2. The writing is lyrical, rhythmic, interesting, and insightful. It’s chock full of defamiliarized imagery and keen observations about human nature, such as this one taken from Cheever’s extensive time in Rome:

After lunch I walk in the streets and observe how the facial traits of the people differ from the massive and weary countenances of the emperors and their wives. It may be no accident that much of the Roman portrait statuary we see in America reminds us of Americans.

3. The vivid sensory description that pervades the book is often flavored by undertones of dread:

The early-morning air is moist, and mingling with the sweet fragrance of the earth is the smell of smoke, frying fish, and the slack river water. It is no wonder that we are stirred by this show of light and color; it is the plain difference between sanity and horror.

4. Sometimes the dread is closer to the surface. In these places it feels intentional, as if Cheever is deliberately trying to gin up suspense, in preparation for, or perhaps as a kind of musical practice for, writing fiction. Elsewhere I’ve called this “shadow description.” 

What the travel books don’t mention is the sense of danger experienced by the visitor to Rome. Driving back into the city after a long weekend you see at the gates of the Campo Verano a long line of hearses . . . You ask one of the drivers what the occasion is and he says it is the epidemic. He makes the sign of the cross and moves slowly forward to the gates . . . The floodlights aimed at the monument, the yellow clouds of a big-city fog. You park your car and lock the ignition switch, the steering wheel, and all the doors, since car thefts go on every night in this quarter.

5. Finally, and most importantly, I believe, Cheever’s interiority often expresses conflicting feelings:

In an upper-class gathering I suddenly think of myself as a pariah—a small and dirty fraud, a deserved outcast, spiritual and sexual impostor, a loathsome thing. Then I take a deep breath, stand up straight, and the loathsome image falls away. I am no better and no worse than the other members of the gathering. Indeed, I am myself. It is like a pleasant taste on the tongue.

The Journals of John Cheever is full of such conflicted interiority, which creates something known as “microtension.” To quote writer and craft expert Donald Maass: “When you create in your reader an unconscious apprehension, anxiety, worry, question, or uncertainty, then the reader will unconsciously seek to relieve that uneasiness.
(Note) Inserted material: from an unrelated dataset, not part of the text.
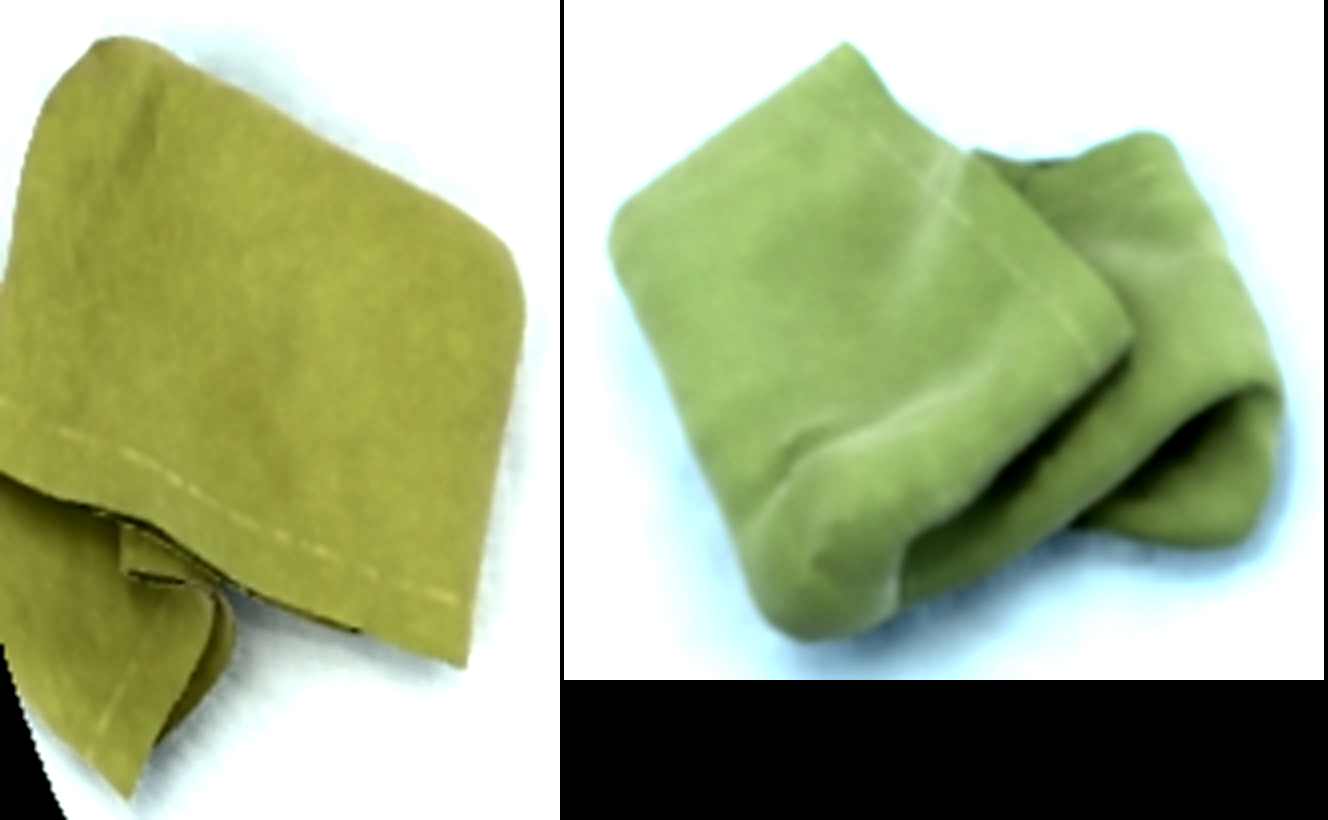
And there’s only one way to do that: read the next thing on the page.”

As Cheever knew very well, one of the best ways to create that “unconscious apprehension” is to portray the consciousness of a character with conflicting feelings. To restate Maass’s point above, conflicting feelings produce a sense of uneasiness in the reader, and a subconscious desire to relieve that apprehension by turning the pages. This is the mechanism that makes conflicting feelings a good way to sustain interest moment-by-moment in a story.

Consider one further example:

By lewdness I mean just that: raised petticoats in kitchens and back stairs and long afternoons in bed when the sheets smell like the lagoons of Venice; but if my hands tremble with desire they tremble likewise when I reach for the chalice on Sunday, and if lust makes me run and caper it is no stronger a force than that which brings me to my knees to say thanksgivings and litanies. What can this capricious skin be but a blessing?

We need to turn the page to find out how this character will resolve his roiling inner conflict. In part it’s because we want to learn what the experience of this other consciousness can teach us about resolving our own inner conflicts, and in part it is our helpless fascination as we watch a slow motion train wreck.

The Journals of John Cheever offers a fascinating peek into the private thoughts of a fellow human being. It is irresistible because it offers us a defamiliarized version of our own processing mechanism, in all its wisdom and its ignorance and its strange, conflicted beauty.

The main lesson I take out of all this is that when it comes to interiority, you must immerse yourself in the truest, deepest experience of your protagonist’s interior, and trust the reader to be mesmerized. Done right—and Cheever shows us how—it is a crucial and glorious aspect of the fiction writer’s craft.